Major Burton was still dressed in his anti-gas suit, though he had taken off the respirator. Tim had never imagined he’d be so glad to see those pale blue eyes again, regarding him with that same cool reserve. Two of the men with him pushed the jellyfish aside with their hoes to clear a path to the door.
‘These jellies are dead,’ he said. ‘How did you manage that?’
While Sue attended to the sick girl, dipping a corner of her handkerchief into the boiled water for her to suck, Tim explained what had happened.
‘You threw everything at them?’ The major sounded disapproving. ‘Regardless of what it was?’
‘In the end, yes. Everything we could lay our hands on. All except what’s left here, and that’s not much.’
‘Even this?’ The major stooped to pick up a light metal tube.
‘Several of those.’ For the first time, Tim noticed it bore the label Sabin. It held no meaning for him. ‘Is that what did it?’
‘I’ve no more idea what killed them than you have. One thing I do know is that after this we’re all going to be spending some time in quarantine.’ He went back to the door and leaned out. ‘You men! I want you to find several airtight containers. We’ll have to take a few of these jellies back with us. Jump to it, now!’
21
Sue spotted the house first. It was a pale, oldish semi built in yellow brick; a neat little garden in front, and a wooden container for milk bottles beside the spotless doorstep. Number twenty-one.
‘There’s no need for you to come in, love,’ Tim offered once again, feeling awkward about the whole thing. ‘Not if you don’t want to.’
‘You don’t expect me to sit and wait in the car?’ she retorted. ‘You don’t get rid of me that easily. Besides, a wife’s good for your image.’
The bell-push triggered off two-note chimes inside. Everything was so tidy, Tim thought as he looked around. The carefully-arranged front-room curtains looked as though each fold had been measured exactly; as for the potted plants on the window ledge, every leaf and petal curled at its appointed angle. It was certainly not what he’d expected.
In fact, he’d hardly known what to expect when the message came, out of the blue, that the thug would like to see him. No particular time or date mentioned, just that he’d something he’d like to say, so could Tim drop in when convenient? Reading it, Tim had shrugged and was about to throw the paper away when Sue rescued it. He ought to go, she said; the man obviously had something on his mind.
The woman who opened the door recognised Tim immediately. ‘Oh, Arthur will be so pleased!’ she exclaimed, her face lighting up. ‘Do come in. It means so much to him.’
She was small, almost mousy in appearance; hardly the sort of person Tim had imagined. Greying blonde hair kept meticulously in place, a blue hand-knitted jumper and plain skirt: she was as neat as the house she ruled over.
He introduced Sue, then asked how Arthur was keeping. Since that episode in the harbour he’d not set eyes on the man, though it was common knowledge among the Gulliver crew that he’d be confined to a wheelchair for the rest of his life.

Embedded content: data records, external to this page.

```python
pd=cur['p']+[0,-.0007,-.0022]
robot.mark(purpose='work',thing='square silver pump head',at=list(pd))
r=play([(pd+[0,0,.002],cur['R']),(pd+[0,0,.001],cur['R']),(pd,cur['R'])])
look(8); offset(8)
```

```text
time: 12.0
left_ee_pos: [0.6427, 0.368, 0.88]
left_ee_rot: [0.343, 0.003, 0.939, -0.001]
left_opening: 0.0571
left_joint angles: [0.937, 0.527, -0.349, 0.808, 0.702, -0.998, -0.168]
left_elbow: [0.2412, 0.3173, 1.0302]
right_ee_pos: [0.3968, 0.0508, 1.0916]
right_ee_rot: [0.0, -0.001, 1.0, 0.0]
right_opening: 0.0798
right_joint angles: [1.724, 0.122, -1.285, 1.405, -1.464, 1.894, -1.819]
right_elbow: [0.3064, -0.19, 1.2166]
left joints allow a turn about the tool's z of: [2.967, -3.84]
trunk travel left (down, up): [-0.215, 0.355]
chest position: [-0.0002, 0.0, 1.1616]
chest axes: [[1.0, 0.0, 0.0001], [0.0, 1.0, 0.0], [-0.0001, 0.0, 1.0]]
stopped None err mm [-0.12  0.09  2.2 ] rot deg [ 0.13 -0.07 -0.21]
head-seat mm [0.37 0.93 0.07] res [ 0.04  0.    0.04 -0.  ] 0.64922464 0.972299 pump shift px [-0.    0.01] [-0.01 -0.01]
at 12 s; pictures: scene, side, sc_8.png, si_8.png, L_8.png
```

‘It was the stroke, you know,’ she explained, shaking her head. ‘Them jellyfish was bad enough, but it was the stroke did for him. Still, he keeps cheerful. Must warn you, though, he can’t speak too well.’
Arthur was in the back room, sitting by the window. His face was terribly thin and pitted with scars. He was slumped in his wheelchair, his shoulders sagging forward, his muscles wasted away: a mere ghost of the man he used to be. On seeing Tim, his lips distorted into a shadow of a smile; his hand shook as he held it out.